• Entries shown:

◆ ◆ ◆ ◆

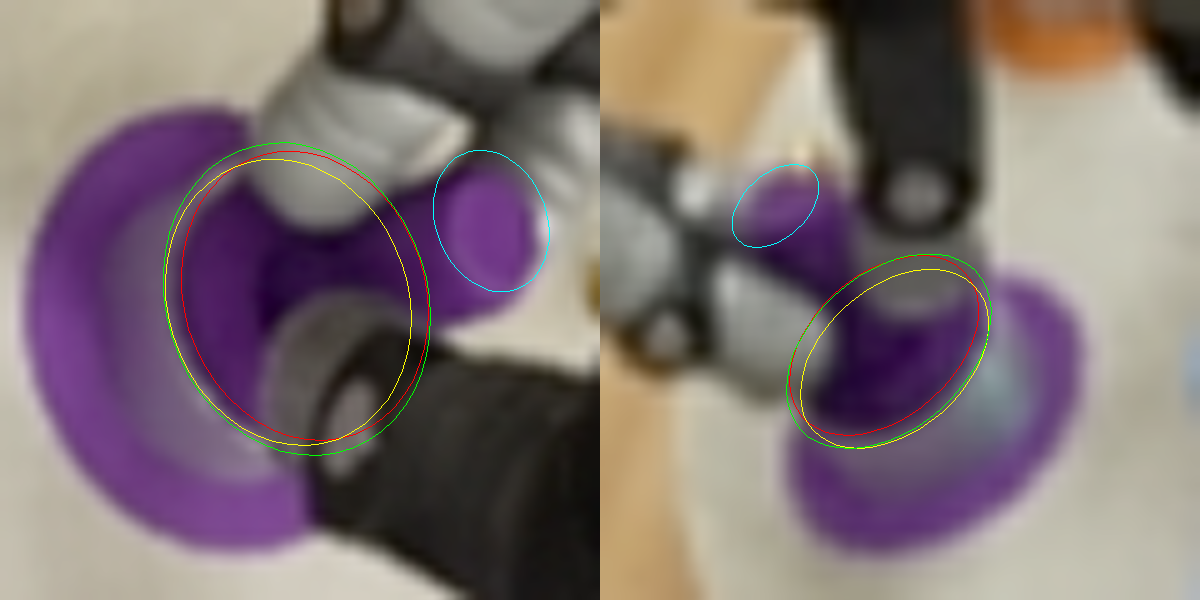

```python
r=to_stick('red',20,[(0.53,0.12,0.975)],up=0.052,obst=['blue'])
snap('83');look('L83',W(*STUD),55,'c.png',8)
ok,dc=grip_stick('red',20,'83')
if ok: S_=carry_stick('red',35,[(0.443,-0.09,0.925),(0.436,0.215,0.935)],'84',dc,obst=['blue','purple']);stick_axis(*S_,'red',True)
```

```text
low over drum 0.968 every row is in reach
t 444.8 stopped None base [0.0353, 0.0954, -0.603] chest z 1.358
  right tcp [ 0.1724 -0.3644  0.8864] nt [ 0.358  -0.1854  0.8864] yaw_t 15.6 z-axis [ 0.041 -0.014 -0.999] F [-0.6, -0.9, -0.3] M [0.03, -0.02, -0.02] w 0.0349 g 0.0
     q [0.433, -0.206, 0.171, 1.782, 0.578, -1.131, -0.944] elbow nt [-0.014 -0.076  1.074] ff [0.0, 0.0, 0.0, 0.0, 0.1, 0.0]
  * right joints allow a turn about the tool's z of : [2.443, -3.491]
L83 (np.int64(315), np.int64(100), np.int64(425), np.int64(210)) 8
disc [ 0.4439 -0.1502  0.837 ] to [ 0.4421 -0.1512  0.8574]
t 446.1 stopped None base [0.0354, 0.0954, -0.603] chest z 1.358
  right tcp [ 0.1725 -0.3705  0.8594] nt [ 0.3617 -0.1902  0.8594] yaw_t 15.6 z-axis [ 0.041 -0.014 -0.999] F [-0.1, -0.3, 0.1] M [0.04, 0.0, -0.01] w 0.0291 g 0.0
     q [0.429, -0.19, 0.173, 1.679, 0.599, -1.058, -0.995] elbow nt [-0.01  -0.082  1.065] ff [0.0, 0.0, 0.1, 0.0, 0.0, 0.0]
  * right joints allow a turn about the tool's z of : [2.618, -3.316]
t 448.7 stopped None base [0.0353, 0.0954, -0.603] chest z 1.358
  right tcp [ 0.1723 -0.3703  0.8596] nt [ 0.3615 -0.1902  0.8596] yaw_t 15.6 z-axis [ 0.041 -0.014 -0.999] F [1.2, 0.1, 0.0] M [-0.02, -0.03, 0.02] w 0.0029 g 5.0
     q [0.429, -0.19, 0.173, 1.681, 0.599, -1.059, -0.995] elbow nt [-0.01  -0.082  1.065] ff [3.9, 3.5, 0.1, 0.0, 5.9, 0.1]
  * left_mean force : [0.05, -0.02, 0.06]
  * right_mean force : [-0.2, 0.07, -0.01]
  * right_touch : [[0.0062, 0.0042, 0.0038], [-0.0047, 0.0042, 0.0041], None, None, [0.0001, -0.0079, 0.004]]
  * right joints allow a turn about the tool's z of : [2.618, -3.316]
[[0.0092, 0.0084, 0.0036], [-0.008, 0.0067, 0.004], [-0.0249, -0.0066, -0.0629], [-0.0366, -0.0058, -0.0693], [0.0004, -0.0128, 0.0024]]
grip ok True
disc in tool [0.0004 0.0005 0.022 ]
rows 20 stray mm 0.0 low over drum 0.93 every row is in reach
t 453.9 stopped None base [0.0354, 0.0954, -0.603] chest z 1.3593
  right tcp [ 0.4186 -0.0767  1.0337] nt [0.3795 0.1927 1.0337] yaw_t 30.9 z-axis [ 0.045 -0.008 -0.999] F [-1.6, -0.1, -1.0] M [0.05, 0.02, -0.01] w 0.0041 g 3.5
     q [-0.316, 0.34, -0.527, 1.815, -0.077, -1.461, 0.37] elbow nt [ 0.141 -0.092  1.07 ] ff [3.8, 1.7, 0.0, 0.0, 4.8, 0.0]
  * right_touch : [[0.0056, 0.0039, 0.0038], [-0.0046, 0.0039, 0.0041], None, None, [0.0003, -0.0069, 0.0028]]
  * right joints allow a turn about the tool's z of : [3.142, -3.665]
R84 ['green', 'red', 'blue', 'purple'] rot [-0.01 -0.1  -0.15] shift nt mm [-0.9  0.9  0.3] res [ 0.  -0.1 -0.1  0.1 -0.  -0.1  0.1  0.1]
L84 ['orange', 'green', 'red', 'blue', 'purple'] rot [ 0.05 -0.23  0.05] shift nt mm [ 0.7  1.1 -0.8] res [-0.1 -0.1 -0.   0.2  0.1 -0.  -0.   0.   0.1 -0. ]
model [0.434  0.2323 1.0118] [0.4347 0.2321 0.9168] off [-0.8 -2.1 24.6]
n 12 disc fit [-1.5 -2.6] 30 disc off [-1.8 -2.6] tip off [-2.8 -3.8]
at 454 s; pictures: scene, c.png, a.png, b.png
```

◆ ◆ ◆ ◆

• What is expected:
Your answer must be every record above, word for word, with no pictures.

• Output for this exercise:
```python
r=to_stick('red',20,[(0.53,0.12,0.975)],up=0.052,obst=['blue'])
snap('83');look('L83',W(*STUD),55,'c.png',8)
ok,dc=grip_stick('red',20,'83')
if ok: S_=carry_stick('red',35,[(0.443,-0.09,0.925),(0.436,0.215,0.935)],'84',dc,obst=['blue','purple']);stick_axis(*S_,'red',True)
```

```text
low over drum 0.968 every row is in reach
t 444.8 stopped None base [0.0353, 0.0954, -0.603] chest z 1.358
  right tcp [ 0.1724 -0.3644  0.8864] nt [ 0.358  -0.1854  0.8864] yaw_t 15.6 z-axis [ 0.041 -0.014 -0.999] F [-0.6, -0.9, -0.3] M [0.03, -0.02, -0.02] w 0.0349 g 0.0
     q [0.433, -0.206, 0.171, 1.782, 0.578, -1.131, -0.944] elbow nt [-0.014 -0.076  1.074] ff [0.0, 0.0, 0.0, 0.0, 0.1, 0.0]
  * right joints allow a turn about the tool's z of : [2.443, -3.491]
L83 (np.int64(315), np.int64(100), np.int64(425), np.int64(210)) 8
disc [ 0.4439 -0.1502  0.837 ] to [ 0.4421 -0.1512  0.8574]
t 446.1 stopped None base [0.0354, 0.0954, -0.603] chest z 1.358
  right tcp [ 0.1725 -0.3705  0.8594] nt [ 0.3617 -0.1902  0.8594] yaw_t 15.6 z-axis [ 0.041 -0.014 -0.999] F [-0.1, -0.3, 0.1] M [0.04, 0.0, -0.01] w 0.0291 g 0.0
     q [0.429, -0.19, 0.173, 1.679, 0.599, -1.058, -0.995] elbow nt [-0.01  -0.082  1.065] ff [0.0, 0.0, 0.1, 0.0, 0.0, 0.0]
  * right joints allow a turn about the tool's z of : [2.618, -3.316]
t 448.7 stopped None base [0.0353, 0.0954, -0.603] chest z 1.358
  right tcp [ 0.1723 -0.3703  0.8596] nt [ 0.3615 -0.1902  0.8596] yaw_t 15.6 z-axis [ 0.041 -0.014 -0.999] F [1.2, 0.1, 0.0] M [-0.02, -0.03, 0.02] w 0.0029 g 5.0
     q [0.429, -0.19, 0.173, 1.681, 0.599, -1.059, -0.995] elbow nt [-0.01  -0.082  1.065] ff [3.9, 3.5, 0.1, 0.0, 5.9, 0.1]
  * left_mean force : [0.05, -0.02, 0.06]
  * right_mean force : [-0.2, 0.07, -0.01]
  * right_touch : [[0.0062, 0.0042, 0.0038], [-0.0047, 0.0042, 0.0041], None, None, [0.0001, -0.0079, 0.004]]
  * right joints allow a turn about the tool's z of : [2.618, -3.316]
[[0.0092, 0.0084, 0.0036], [-0.008, 0.0067, 0.004], [-0.0249, -0.0066, -0.0629], [-0.0366, -0.0058, -0.0693], [0.0004, -0.0128, 0.0024]]
grip ok True
disc in tool [0.0004 0.0005 0.022 ]
rows 20 stray mm 0.0 low over drum 0.93 every row is in reach
t 453.9 stopped None base [0.0354, 0.0954, -0.603] chest z 1.3593
  right tcp [ 0.4186 -0.0767  1.0337] nt [0.3795 0.1927 1.0337] yaw_t 30.9 z-axis [ 0.045 -0.008 -0.999] F [-1.6, -0.1, -1.0] M [0.05, 0.02, -0.01] w 0.0041 g 3.5
     q [-0.316, 0.34, -0.527, 1.815, -0.077, -1.461, 0.37] elbow nt [ 0.141 -0.092  1.07 ] ff [3.8, 1.7, 0.0, 0.0, 4.8, 0.0]
  * right_touch : [[0.0056, 0.0039, 0.0038], [-0.0046, 0.0039, 0.0041], None, None, [0.0003, -0.0069, 0.0028]]
  * right joints allow a turn about the tool's z of : [3.142, -3.665]
R84 ['green', 'red', 'blue', 'purple'] rot [-0.01 -0.1  -0.15] shift nt mm [-0.9  0.9  0.3] res [ 0.  -0.1 -0.1  0.1 -0.  -0.1  0.1  0.1]
L84 ['orange', 'green', 'red', 'blue', 'purple'] rot [ 0.05 -0.23  0.05] shift nt mm [ 0.7  1.1 -0.8] res [-0.1 -0.1 -0.   0.2  0.1 -0.  -0.   0.   0.1 -0. ]
model [0.434  0.2323 1.0118] [0.4347 0.2321 0.9168] off [-0.8 -2.1 24.6]
n 12 disc fit [-1.5 -2.6] 30 disc off [-1.8 -2.6] tip off [-2.8 -3.8]
at 454 s; pictures: scene, c.png, a.png, b.png
```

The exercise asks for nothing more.